ただし、内蔵スピーカーは2基のみ。上位のProシリーズのように4基のスピーカーでウーハーとツイーターを使い分けるようなことはしてくれません。とはいえ、端末両端にスピーカーが配置されているので、ステレオサウンドは十分に楽しめました。

ディスプレイ周りで1点注意したいのは、ProMotionテクノロジーに非対応であることです。そのため、リフレッシュレートは最大60Hzであり、Proシリーズの120Hzには劣ります。そのため、筆を動かす速度が速くなると、筆跡が遅れて表示されるような感覚になる点は理解しておきましょう。

▲Adobe Frescoでイラストを試す。筆の速さにもよるだろうが、体感としてはリフレッシュレートの違いによる影響は、手書きメモに比べれば少ない

Proに慣れてしまっている筆者の主観として、机上にiPadを置いてデッサンするような場面では、リフレッシュレートの差はさほど気になりませんでした。一方、会議や講義で速記するような場面では、スムーズさに欠ける印象です。電子手帳やメモ的な運用をメインに想定している場合には、追加費用を出してProを選んで快適さを重視すべきか一考してもいいかもしれません。

 

■Pro向けの周辺機器対応が魅力

周辺機器に関しては、これまでProシリーズに限定されていたMagicKeyboardや、Apple Pencil(第2世代)を利用できることが大きなトピックです。これら周辺機器を揃えるとそこそこの金額になるので、より本体が安価なAirで運用できることは喜ばしいかぎり。

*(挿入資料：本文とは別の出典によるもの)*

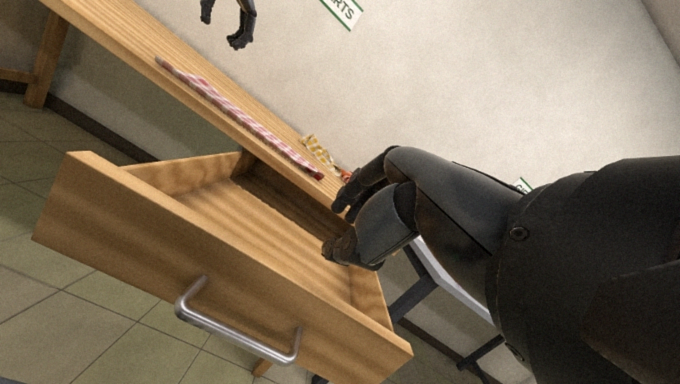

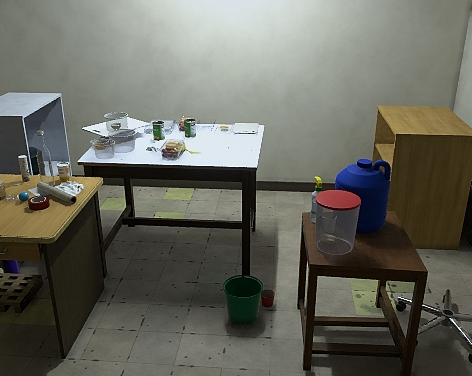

▲「11インチiPad(第2世代)用Magic Keyboard」

MagicKeyboardは、キーボード自体の充電が不要で利用可能です。トラックパッドを用いたポインタ操作ができるほか、画面の角度を滑らかに微調整できたり、キーボードからパススルーで充電できたりすることなどが特徴です。

▲「Apple Pencil(第2世代)」

Apple Pencil(第2世代)は、本体側面にマグネットで固定しペアリングやワイヤレス充電を行えるため、携行する際の取り回しは良好。また、ペン軸のダブルタップで筆先を消しゴムに変更するようなショートカット操作にも対応しており、ペンの利用頻度が高い場合には、心強い存在です。

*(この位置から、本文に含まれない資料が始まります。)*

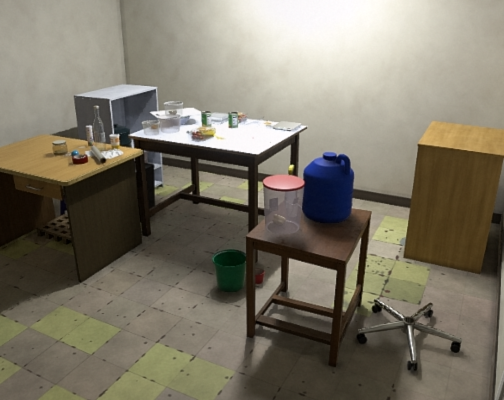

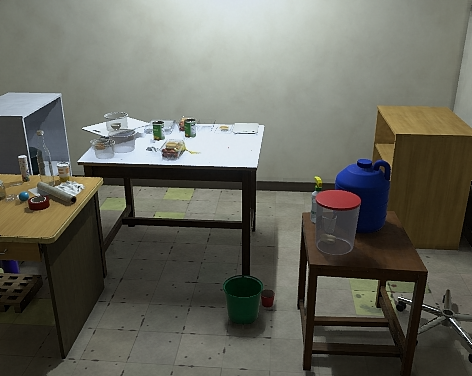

そしてインターフェースとしてUSB Type-Cポートを搭載。Lightningと比べてケーブル1本で周辺機器と接続しやすいという場面は多いでしょう。

例えば外付けSSDをMacBook ProとiPad Airで共用できるため、仕事用に保存した動画や写真のデータなどをまとめやすく、閲覧するデバイスも選ぶ必要がありません。何より、万が一Macに不具合が出たタイミングなどで、iPad Airがサブ機としてデータを読み込める。これは安心ですよね。

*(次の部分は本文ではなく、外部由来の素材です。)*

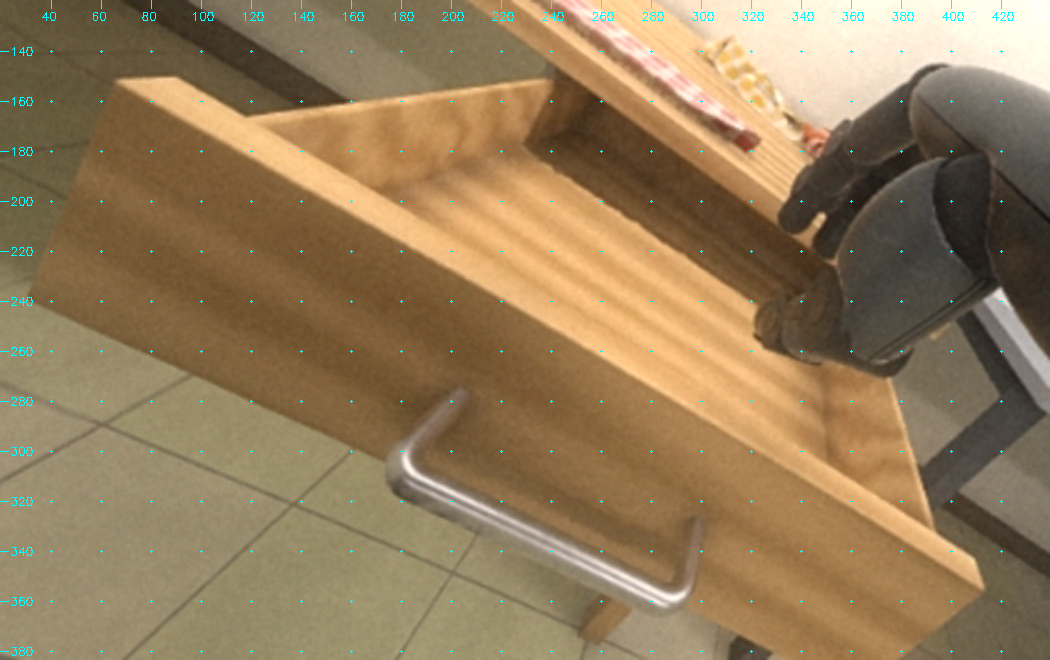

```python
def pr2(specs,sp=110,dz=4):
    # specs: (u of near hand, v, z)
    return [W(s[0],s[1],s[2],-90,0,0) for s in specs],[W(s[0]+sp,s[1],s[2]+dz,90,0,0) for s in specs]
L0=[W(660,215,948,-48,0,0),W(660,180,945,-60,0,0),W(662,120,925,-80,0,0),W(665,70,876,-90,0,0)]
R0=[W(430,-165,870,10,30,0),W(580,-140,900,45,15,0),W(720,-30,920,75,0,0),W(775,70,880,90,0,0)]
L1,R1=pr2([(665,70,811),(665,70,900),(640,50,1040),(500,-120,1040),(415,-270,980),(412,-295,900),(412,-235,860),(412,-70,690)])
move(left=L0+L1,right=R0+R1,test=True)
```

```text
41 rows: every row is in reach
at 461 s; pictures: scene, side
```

▲外付けSSDなどを介して、MacBook Proでオンライン取材した際に保存した動画のキャプチャ映像なども、簡単にiPad Proでも再生できる

また外部モニターと接続すれば、ミラーリングでiPad Airの表示をディスプレイ側に出力できる点も便利です。デスクトップPC風の運用もできなくはありません。ほかにも、営業職などの場合は、プレゼンテーションを行う際に手元の資料をモニターに写せるのが重宝するかもしれませんね。

 

■ホームボタンの指紋センサーは使いやすい

ホームボタンのない第4世代iPad Airですが、対応する生体認証はFace IDではなく、Touch IDです。指紋センサーはトップボタンに内蔵する形がとられています。

▲トップボタンの位置が分かりづらいかもと懸念する人もいるかもしれないが、Touch IDはここだよ、と画面表示が教えてくれる

使い勝手に差を感じるのは、キーボードにセットした状態でのロックを解除する操作です。Face ID対応のiPad Proはキーボードをタップするだけでロックが解除されるのですが、Airではトップボタンに指を触れる必要があります。

これも一長一短で、屋内で顔を出しているときには確かにProシリーズの方が便利です。しかし昨今のご時世もあり、屋外でマスクをつけたときには逆にAirの方が便利に感じます。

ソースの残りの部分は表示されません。